The case is plainly one of gross laches on the part of Stinchcomb and those claiming under him. His right under the deed of 1818, to repossess himself of the premises by paying rents and charges in arrear, accrued the moment Van Ness re-entered in 1833 or 1834. But this right could not last forever. Its assertion could not be safely neglected for an unreasonable length of time. The bill discloses no plausible, much less sufficient, explanation of the long delay ensuing, after 1833, without any movement upon the part of Stinchcomb, his representatives or heirs, to recover the property, by discharging the rents and charges in arrear, and re-entering, as might have been done, in pursuance of the provisions of the deed of 1818. On the contrary, the facts set out in the bill justifies the conclusion either that Stinchcomb elected, in his life-time, to abandon all claim upon the property and leave Van Ness in possession, as in his former estate, or that his claim was, in some way satisfactorily arranged or discharged. The complainant and those whom she represents have slept too long upon their rights. The peace of society and the security of property demand that the presumption of right, arising from a great lapse of time without the assertion of an adverse claim should not be disturbed. In such cases, sound discretion requires that the court should withhold relief.

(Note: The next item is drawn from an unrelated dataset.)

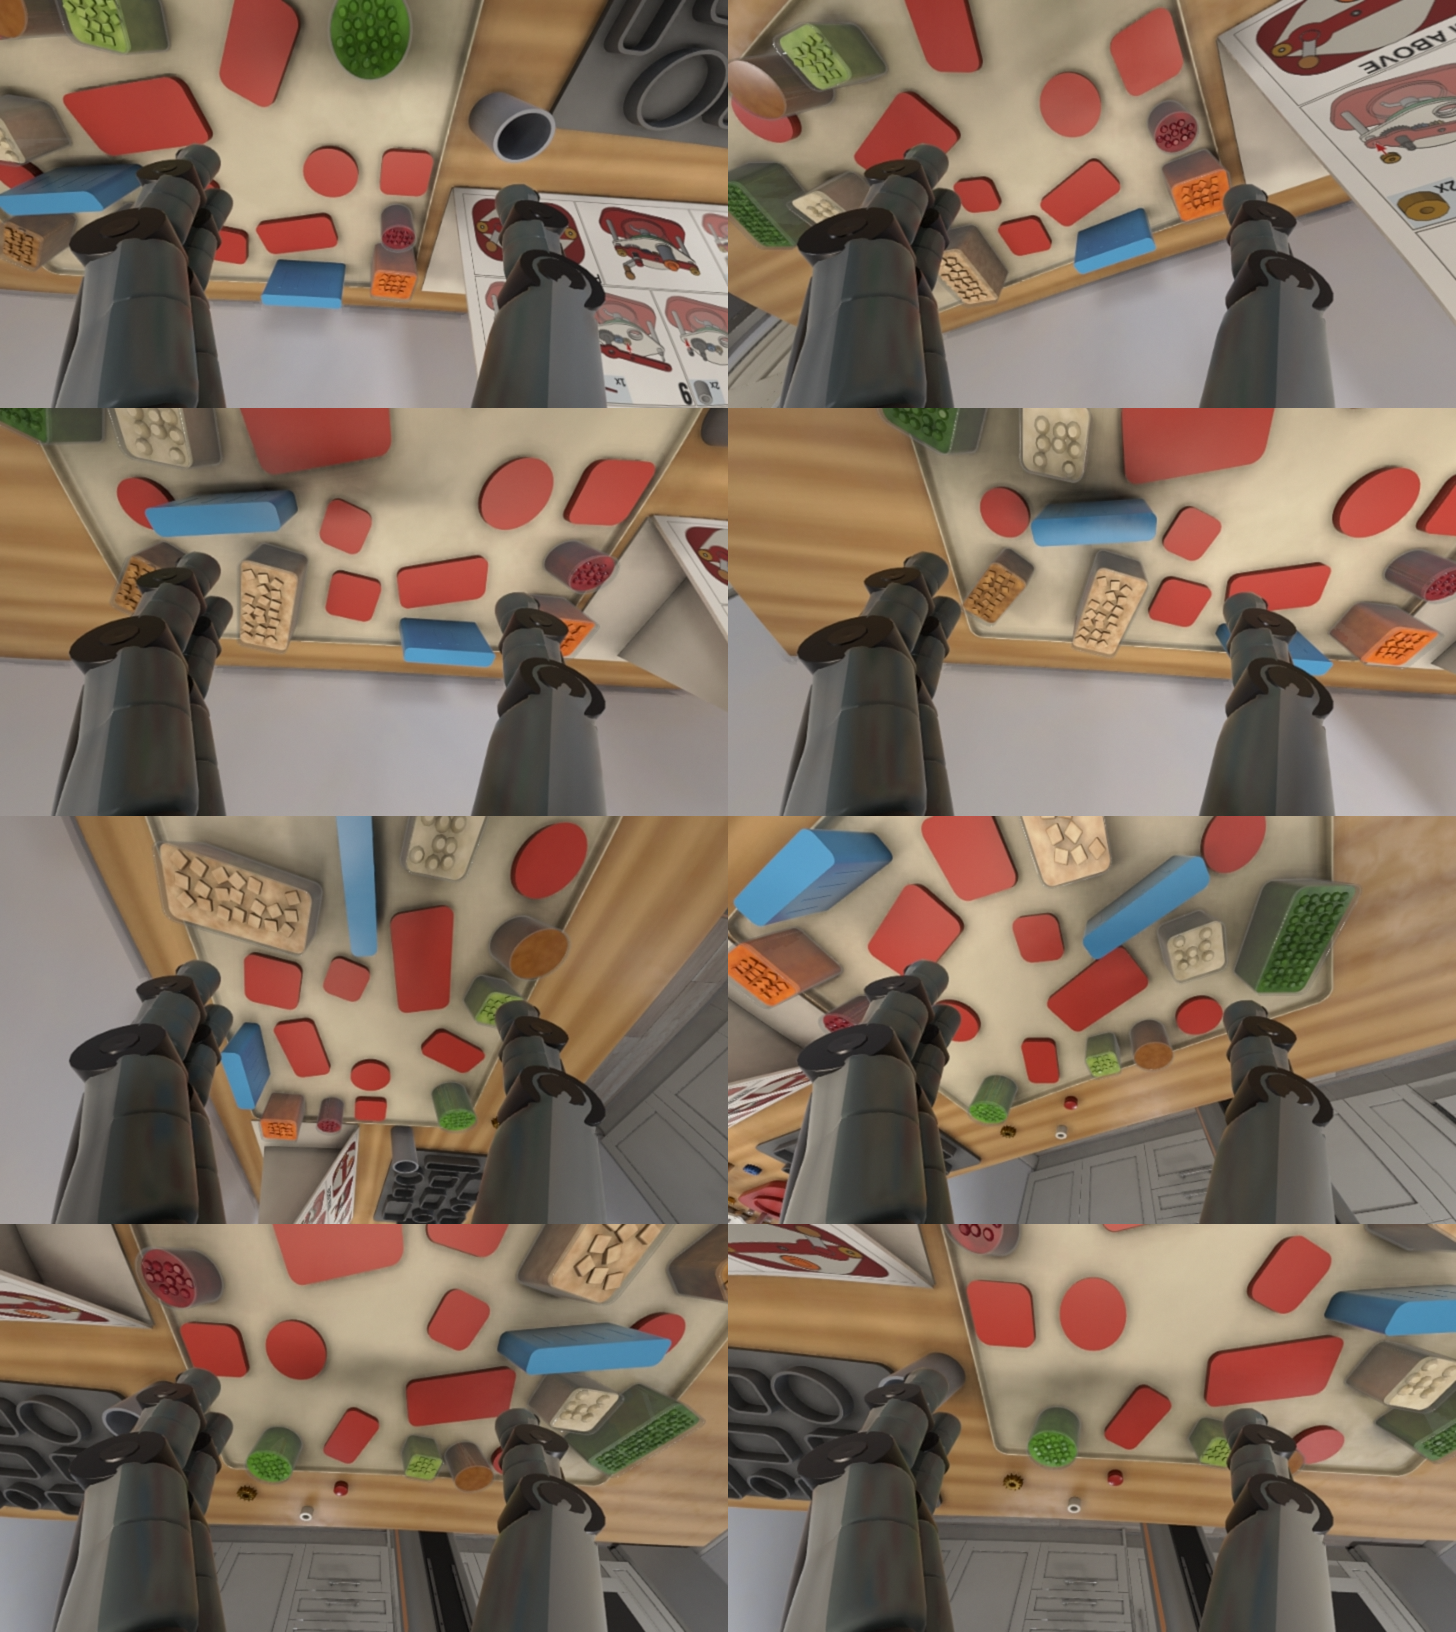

Some reference has been made to the decisions of the supreme court of Maryland, the laws of which state, as they existed on the twenty-seventh day of February, 1801, except as since modified or repealed by congress, continue in force in this district. It is only necessary to say that the principles to which we have referred have been steadily upheld by the supreme court of Maryland, not upon the ground of any changes in the law of that state since 1801, but in deference to the established doctrines governing courts of equity in giving relief to those who seek the enforcement of antiquated demands. Hepburn's Case, 3 Bland, Ch. 110; Hawkins v. Chapman, 26 Md. 100; Nelson v. Hagerstown Bank, 27 Md. 74; Syester v. Brewer, Id. 319; Frazier v. Gelston, 35 Md. 314.
For the reasons given, we are of opinion that the court below properly sustained the demurrer, and dismissed the bill for want of equity. The decree is affirmed.